Genetic and epigenetic regulation of vitamin C accumulation in apple fruits

To date, fruit-breeding programmes have mostly focused on easily identifiable phenotypic characteristics such as fruit color or fruit size. However, the availability of high-throughput analytical and molecular methodologies now allows us to pursue more challenging quality traits such as nutritional contents like the increase in vitamin concentrations. The main goal of this proposal is to identify the genetic and molecular factors that control vitamin C (L-ascorbic acid, AsA) and carotenoid accumulation in apple fruits.
Apple, is one of the most widely cultivated tree fruits in the world, and understanding the mechanisms that regulate AsA and carotenoid contents, would lead to the identification of novel genes and alleles that can be used for plant breeding for AsA- and carotenoid-enriched apple fruits.
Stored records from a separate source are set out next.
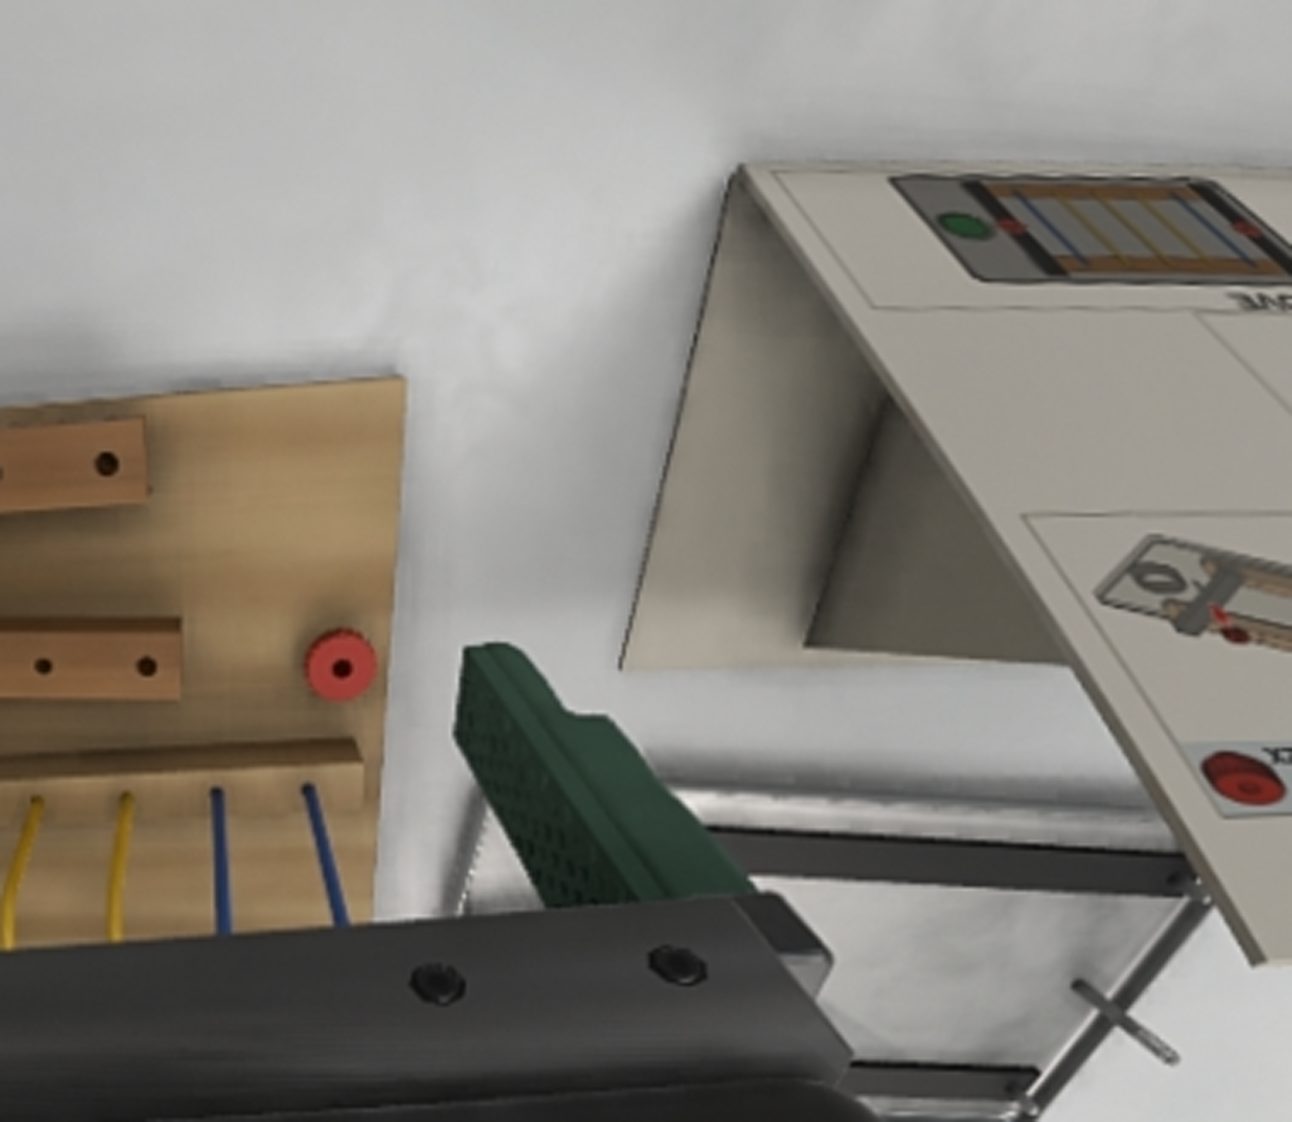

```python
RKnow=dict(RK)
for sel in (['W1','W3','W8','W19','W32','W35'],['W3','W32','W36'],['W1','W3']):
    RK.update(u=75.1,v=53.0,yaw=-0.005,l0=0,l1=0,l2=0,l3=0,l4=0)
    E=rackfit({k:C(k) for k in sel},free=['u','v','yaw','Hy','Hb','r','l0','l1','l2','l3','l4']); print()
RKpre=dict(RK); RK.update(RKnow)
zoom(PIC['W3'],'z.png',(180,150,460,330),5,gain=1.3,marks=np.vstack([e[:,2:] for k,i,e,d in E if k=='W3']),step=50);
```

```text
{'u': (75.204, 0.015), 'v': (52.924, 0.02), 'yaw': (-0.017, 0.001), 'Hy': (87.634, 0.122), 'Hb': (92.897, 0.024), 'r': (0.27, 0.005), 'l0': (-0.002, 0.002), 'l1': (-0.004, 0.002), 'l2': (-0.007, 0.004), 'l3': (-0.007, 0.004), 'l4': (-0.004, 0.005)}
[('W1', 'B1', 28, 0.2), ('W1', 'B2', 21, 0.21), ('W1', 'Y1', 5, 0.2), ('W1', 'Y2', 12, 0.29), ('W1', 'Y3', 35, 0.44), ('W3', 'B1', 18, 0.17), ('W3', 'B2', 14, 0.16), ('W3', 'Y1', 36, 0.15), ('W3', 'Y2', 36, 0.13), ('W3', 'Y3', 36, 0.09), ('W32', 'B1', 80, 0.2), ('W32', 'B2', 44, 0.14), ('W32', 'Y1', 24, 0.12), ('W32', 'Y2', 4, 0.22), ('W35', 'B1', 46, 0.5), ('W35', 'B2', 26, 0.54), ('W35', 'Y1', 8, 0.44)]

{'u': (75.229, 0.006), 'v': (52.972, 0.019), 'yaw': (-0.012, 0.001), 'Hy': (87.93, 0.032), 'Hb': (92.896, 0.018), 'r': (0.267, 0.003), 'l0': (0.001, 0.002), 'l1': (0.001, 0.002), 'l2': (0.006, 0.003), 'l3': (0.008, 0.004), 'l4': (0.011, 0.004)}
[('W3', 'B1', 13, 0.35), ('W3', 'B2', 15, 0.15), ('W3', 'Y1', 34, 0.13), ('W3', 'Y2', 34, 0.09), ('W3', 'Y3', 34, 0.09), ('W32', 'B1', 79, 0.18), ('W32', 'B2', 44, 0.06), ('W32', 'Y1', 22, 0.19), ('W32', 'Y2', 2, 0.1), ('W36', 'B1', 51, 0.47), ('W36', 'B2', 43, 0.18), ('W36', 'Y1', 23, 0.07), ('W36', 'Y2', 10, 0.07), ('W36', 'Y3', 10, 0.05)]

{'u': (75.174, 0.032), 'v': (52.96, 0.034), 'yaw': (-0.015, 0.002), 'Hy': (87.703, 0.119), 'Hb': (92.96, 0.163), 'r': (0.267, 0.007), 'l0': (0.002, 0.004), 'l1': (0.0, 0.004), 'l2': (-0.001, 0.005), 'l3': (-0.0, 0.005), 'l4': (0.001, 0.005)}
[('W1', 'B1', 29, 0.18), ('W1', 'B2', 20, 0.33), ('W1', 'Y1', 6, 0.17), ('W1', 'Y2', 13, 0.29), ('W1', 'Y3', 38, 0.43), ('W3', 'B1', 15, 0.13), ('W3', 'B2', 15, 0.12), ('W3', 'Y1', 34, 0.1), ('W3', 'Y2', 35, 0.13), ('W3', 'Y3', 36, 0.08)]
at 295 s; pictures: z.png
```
This in turn can contribute to improved apple fruit nutritional and postharvest quality and consequently, add extra value to the crop. AsA and carotenoids are also involved in plant defense systems against biotic and abiotic stresses and are therefore of high biological importance.
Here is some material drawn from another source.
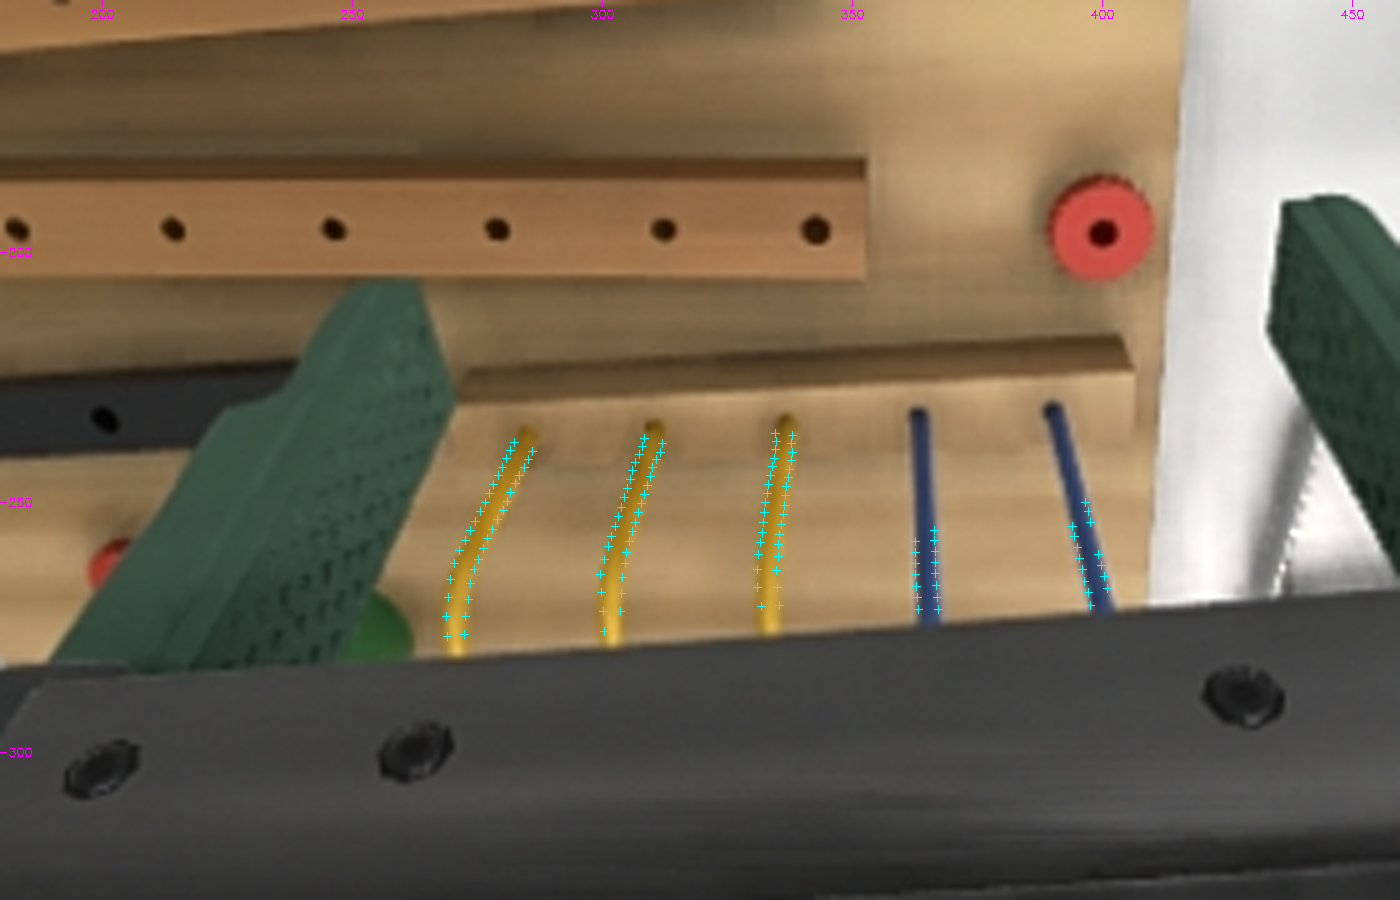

One of the objectives of this project (VITAFRUIT) is to exploit natural variation to find genes/alleles that are present in Malus x domestica genotypes that have a crucial effect on the accumulation of AsA and carotenoids in apple fruits. To this end, a screening of a collection of apple genotypes that come from different geographic origins and include cultivars with red, green and yellow skin color, old and elite cultivars, and also early- and late-ripening cultivars has been carried out. The quantification of AsA and total carotenoids contents in the pulp of these fruits at commercial maturity has revealed that there is a striking difference in carotenoids and AsA concentrations between genotypes of the collection being up to 28-fold and 11-fold for total carotenoids and AsA, respectively. This collection is consequently an appropriate working material for the study of the regulation of the two metabolic pathways. Genotypes with differing AsA and carotenoids contents have been selected for further RNA-seq analysis which will reveal key regulatory genes from the already known metabolic pathways and also putative upstream regulators, namely transcription factors.
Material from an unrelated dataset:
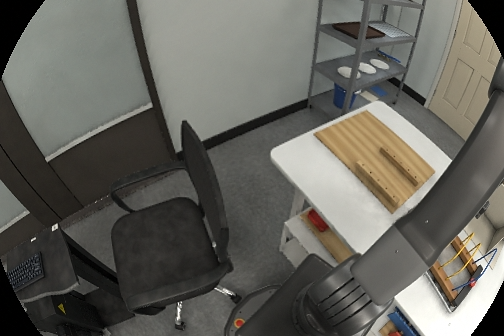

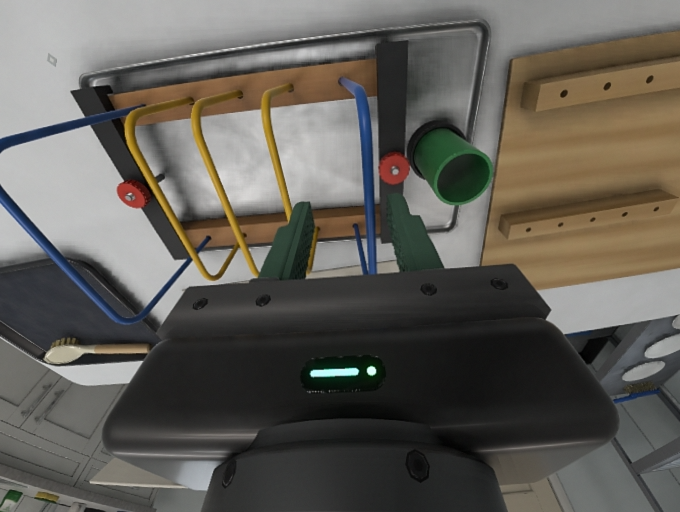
The storage of apple fruits is a common practice in the apple industry and in fact, consumers do not normally eat the fruits right after harvest. Thus, the nutritional composition of the fruits when they are actually consumed can greatly differ from the composition at harvest time. In the VITAFRUIT project postharvest storage has been carried out using fruits from commercial varieties with differing carotenoids and AsA concentrations at harvest time. The analysis of the AsA and carotenoids concentrations during postharvest storage and shelf-life has revealed that the evolution of the concentrations differs between varieties, and the comparison of the expression levels of genes of the AsA and carotenoids metabolism suggests bottlenecks in the regulation of the contents of AsA and carotenoids in stored fruits. The results indicated that the transcriptional regulation of genes, involved in the degradation of carotenoids, seems to be a key factor on the regulation of the carotenoid concentration rather than the steps leading to carotenoid biosynthesis during postharvest storage. Moreover, the transcriptional analysis of genes which have been previously described to be key in the regulation of vitamin C in apple fruits at harvest time, showed that the AsA concentration during postharvest conditions seemed to be regulated by different genes. Since major decreases in AsA levels are, in most of the apple varieties, dramatically produced during postharvest, the identification of the genes involved in the regulation of AsA concentrations in postharvest storage is highly relevant.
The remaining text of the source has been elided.